On dating and relationships: "Just be confident."
It's not wrong, but spectacularly unhelpful. I mean, a brain surgeon has to be confident to go cutting into somebody's head, but clearly that's not enough, right? Confidence as a romantically-attractive quality is a very particular (and peculiar) performance. Going to a party 110% certain of one's own value, sitting in a corner with a confident set of one's jaw, and silently waiting for the ladies to form a queue is...
...sufficient, apparently, because you just to be confident.
"Why are you making mistakes? Just don't make them!" - my German teacher
Like... yeah, thanks, that's very helpful! Why didn't I think of that?!
Student loans are an investment in your future.
I'd have been better off becoming an electrician.
"Think harder." You are already thinking, trying to come up with an answer and aren't able to. What does "think harder" even mean?
Me: *Suffers from severe depression and anxiety as a teen*
My family: You're just gonna have to deal with it!
They've since gotten my brother treatment for the exact same thing. Meanwhile, I'm still severely depressed and totally untreated because I can't fucking afford it.
When I was a teen I worked as a waiter at a dirty smokehouse/bbq place.
One of the kitchen staff there would make sexual comments about me. Say things like "You're lucky you look good because you're so stupid." And would ask what kind of underwear I was wearing.
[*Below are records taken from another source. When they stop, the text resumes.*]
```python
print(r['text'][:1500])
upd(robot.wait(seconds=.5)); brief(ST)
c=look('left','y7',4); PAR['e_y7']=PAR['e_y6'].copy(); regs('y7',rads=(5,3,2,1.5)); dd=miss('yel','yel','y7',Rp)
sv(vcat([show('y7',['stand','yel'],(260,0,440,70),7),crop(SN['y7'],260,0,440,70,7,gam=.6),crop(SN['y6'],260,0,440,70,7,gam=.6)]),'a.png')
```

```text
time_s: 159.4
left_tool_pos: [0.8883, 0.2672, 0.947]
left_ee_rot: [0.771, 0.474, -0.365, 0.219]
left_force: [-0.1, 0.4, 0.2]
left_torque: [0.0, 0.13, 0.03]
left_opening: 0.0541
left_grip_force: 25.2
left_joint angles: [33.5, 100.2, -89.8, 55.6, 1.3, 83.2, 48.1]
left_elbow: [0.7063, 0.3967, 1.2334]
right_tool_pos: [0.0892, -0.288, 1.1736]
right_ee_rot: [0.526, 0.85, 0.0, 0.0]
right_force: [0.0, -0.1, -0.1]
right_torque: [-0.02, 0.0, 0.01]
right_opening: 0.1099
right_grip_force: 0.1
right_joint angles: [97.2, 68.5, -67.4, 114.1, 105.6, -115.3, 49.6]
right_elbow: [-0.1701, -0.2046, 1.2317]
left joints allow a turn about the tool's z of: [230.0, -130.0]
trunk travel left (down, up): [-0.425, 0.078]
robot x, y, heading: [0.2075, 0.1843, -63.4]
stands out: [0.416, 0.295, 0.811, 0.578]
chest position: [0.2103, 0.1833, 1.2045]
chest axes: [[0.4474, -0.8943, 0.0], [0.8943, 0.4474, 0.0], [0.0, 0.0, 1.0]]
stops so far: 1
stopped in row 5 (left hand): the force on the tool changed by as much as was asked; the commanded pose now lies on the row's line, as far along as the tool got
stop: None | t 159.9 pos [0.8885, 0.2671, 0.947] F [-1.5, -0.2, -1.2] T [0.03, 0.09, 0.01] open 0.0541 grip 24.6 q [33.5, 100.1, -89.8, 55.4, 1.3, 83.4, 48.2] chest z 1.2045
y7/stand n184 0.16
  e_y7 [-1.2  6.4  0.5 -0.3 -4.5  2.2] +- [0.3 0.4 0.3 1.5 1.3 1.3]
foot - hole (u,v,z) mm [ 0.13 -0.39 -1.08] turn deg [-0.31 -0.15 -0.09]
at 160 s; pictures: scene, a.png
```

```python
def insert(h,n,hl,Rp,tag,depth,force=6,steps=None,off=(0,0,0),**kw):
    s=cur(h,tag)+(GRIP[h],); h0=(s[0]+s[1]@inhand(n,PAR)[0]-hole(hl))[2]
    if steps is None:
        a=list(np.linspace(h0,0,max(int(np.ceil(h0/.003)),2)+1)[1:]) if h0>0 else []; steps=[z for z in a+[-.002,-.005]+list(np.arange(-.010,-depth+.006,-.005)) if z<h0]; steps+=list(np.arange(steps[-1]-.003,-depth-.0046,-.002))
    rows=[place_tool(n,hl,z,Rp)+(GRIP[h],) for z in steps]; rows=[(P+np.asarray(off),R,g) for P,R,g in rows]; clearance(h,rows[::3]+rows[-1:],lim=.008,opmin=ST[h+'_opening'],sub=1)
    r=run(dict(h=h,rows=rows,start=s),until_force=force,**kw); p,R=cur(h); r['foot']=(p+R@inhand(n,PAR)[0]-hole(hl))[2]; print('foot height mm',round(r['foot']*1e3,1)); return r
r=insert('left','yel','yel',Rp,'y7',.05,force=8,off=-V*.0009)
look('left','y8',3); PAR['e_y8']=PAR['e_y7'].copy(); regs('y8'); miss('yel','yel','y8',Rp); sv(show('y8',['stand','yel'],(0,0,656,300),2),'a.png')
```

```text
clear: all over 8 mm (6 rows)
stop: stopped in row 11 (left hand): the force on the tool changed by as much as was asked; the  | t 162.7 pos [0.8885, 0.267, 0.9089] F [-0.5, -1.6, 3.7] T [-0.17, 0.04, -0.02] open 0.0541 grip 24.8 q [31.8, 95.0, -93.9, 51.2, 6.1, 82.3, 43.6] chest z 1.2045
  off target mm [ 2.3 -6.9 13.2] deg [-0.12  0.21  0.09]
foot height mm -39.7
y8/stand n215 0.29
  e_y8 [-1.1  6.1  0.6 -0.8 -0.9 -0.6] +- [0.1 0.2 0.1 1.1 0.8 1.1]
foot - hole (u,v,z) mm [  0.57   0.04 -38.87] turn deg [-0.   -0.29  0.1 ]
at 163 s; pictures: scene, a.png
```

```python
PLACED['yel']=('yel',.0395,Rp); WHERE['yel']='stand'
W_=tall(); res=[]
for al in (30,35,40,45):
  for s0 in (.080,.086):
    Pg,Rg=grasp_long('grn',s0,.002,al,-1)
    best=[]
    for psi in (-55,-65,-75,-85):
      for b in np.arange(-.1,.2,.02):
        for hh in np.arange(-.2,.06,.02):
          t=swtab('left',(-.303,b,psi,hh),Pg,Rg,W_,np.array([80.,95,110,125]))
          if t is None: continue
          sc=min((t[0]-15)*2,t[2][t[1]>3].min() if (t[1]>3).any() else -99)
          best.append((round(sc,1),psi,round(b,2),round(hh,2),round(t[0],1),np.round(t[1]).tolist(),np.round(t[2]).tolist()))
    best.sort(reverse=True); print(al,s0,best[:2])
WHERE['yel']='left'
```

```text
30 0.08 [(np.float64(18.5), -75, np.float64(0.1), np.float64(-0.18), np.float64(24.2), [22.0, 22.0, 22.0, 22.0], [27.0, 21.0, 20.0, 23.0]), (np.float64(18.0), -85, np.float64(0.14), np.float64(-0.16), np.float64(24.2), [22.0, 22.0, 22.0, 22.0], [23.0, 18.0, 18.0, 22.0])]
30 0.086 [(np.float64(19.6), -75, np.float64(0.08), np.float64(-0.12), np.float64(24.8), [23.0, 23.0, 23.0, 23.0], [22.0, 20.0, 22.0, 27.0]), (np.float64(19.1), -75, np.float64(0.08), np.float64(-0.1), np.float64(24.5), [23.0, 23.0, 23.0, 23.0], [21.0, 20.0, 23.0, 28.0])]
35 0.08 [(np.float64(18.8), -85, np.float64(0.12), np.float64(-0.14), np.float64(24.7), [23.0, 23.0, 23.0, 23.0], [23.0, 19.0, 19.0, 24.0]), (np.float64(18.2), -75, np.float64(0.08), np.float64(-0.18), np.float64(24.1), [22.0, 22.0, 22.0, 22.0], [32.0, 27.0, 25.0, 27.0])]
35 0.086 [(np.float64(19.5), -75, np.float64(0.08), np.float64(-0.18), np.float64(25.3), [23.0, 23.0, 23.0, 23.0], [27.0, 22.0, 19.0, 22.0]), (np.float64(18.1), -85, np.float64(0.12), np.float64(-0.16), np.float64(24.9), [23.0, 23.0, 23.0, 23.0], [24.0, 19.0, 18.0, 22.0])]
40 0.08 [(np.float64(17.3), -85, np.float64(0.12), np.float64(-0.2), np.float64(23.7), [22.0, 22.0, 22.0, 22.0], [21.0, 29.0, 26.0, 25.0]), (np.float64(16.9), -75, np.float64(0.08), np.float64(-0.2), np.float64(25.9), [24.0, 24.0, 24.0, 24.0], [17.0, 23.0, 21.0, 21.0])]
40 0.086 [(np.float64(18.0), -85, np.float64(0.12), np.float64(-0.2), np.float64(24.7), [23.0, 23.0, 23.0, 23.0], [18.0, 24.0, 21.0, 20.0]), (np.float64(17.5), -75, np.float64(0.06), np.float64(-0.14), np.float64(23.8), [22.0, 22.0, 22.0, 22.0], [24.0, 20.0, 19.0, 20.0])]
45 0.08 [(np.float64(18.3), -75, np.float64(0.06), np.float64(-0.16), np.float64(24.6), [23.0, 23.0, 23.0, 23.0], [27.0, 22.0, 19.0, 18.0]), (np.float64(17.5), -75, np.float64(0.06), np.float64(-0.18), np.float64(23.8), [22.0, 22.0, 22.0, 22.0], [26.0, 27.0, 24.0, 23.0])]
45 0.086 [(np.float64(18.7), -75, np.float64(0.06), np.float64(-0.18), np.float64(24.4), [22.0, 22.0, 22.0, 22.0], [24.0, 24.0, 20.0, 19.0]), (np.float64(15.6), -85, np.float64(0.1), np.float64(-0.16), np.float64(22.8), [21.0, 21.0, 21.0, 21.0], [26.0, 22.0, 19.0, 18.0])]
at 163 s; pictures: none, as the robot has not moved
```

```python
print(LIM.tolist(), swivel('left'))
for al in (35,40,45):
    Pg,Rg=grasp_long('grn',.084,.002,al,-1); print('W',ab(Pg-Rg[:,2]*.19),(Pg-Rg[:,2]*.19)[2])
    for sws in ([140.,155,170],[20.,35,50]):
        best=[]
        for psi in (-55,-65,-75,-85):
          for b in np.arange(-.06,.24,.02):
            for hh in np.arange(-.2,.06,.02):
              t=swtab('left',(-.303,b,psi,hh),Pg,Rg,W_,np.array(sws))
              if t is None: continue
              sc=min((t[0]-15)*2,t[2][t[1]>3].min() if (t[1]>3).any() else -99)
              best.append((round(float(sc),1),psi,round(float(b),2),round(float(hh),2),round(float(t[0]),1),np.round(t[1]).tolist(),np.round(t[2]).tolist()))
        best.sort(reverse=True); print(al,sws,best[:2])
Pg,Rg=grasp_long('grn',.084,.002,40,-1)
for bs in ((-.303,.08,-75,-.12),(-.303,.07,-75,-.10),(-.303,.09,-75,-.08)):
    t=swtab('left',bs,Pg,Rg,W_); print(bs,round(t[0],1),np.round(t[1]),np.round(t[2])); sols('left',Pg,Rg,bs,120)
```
I told my parents about it, and the advice they gave me was "Deal with it. You need a job."
Within a month that kitchen staff member had started to grab me and sexually assaulted me.
I don't talk to my parents anymore.
Back as a young fella, striking out in the dating market a bunch ...
"Just be yourself!"
No, honestly, that was the problem last time - I was looking for something a little more granular and actionable.
This is one of those helpful and encouraging things that people say without necessarily really thinking it through. Deep down in intent, they're right - you can't fake your way to healthy relationships, being insincere or putting on a performance of being someone you're not isn't going anywhere genuine down the road. Absolutely correct, absolutely great advice - but it's never given in sufficient complexity and depth to be useful.
None of those grown-ups were like "Ah yes, definitely be sincere about who you are - but also don't spend a whole date monologuing about the book you just read or your favourite video game."
That you can be genuine and sincere about who you are, while still using your social skills and putting your best foot forward socially just ... didn't occur. At the time, my understanding was that it was a hard binary - either I was 100% me at 100% volume and whatever came out of my mouth was definitely the best thing I could say, or I was stifling myself and being 'fake' in order to build an equally-fake relationship.
It took a friend's brother taking me aside to make it 'click' - he was holding a can or a bottle and was like "So the whole object is all 'real you' yeah? But any time you're talking to someone is like right now - you can only see the side that's facing you. It's all you, it's all honest, but you still want to show them the best side, the best angle, of the whole thing. Don't sprint straight to showing them all of your worst angle just because that's what's on your mind that day."
I mean, recently? "Just use the official app, it's the same thing", lmao.
But overall, the worst of all time was someone telling me how to cope with a lack of friends by suggesting some stupid, isolating hobbies.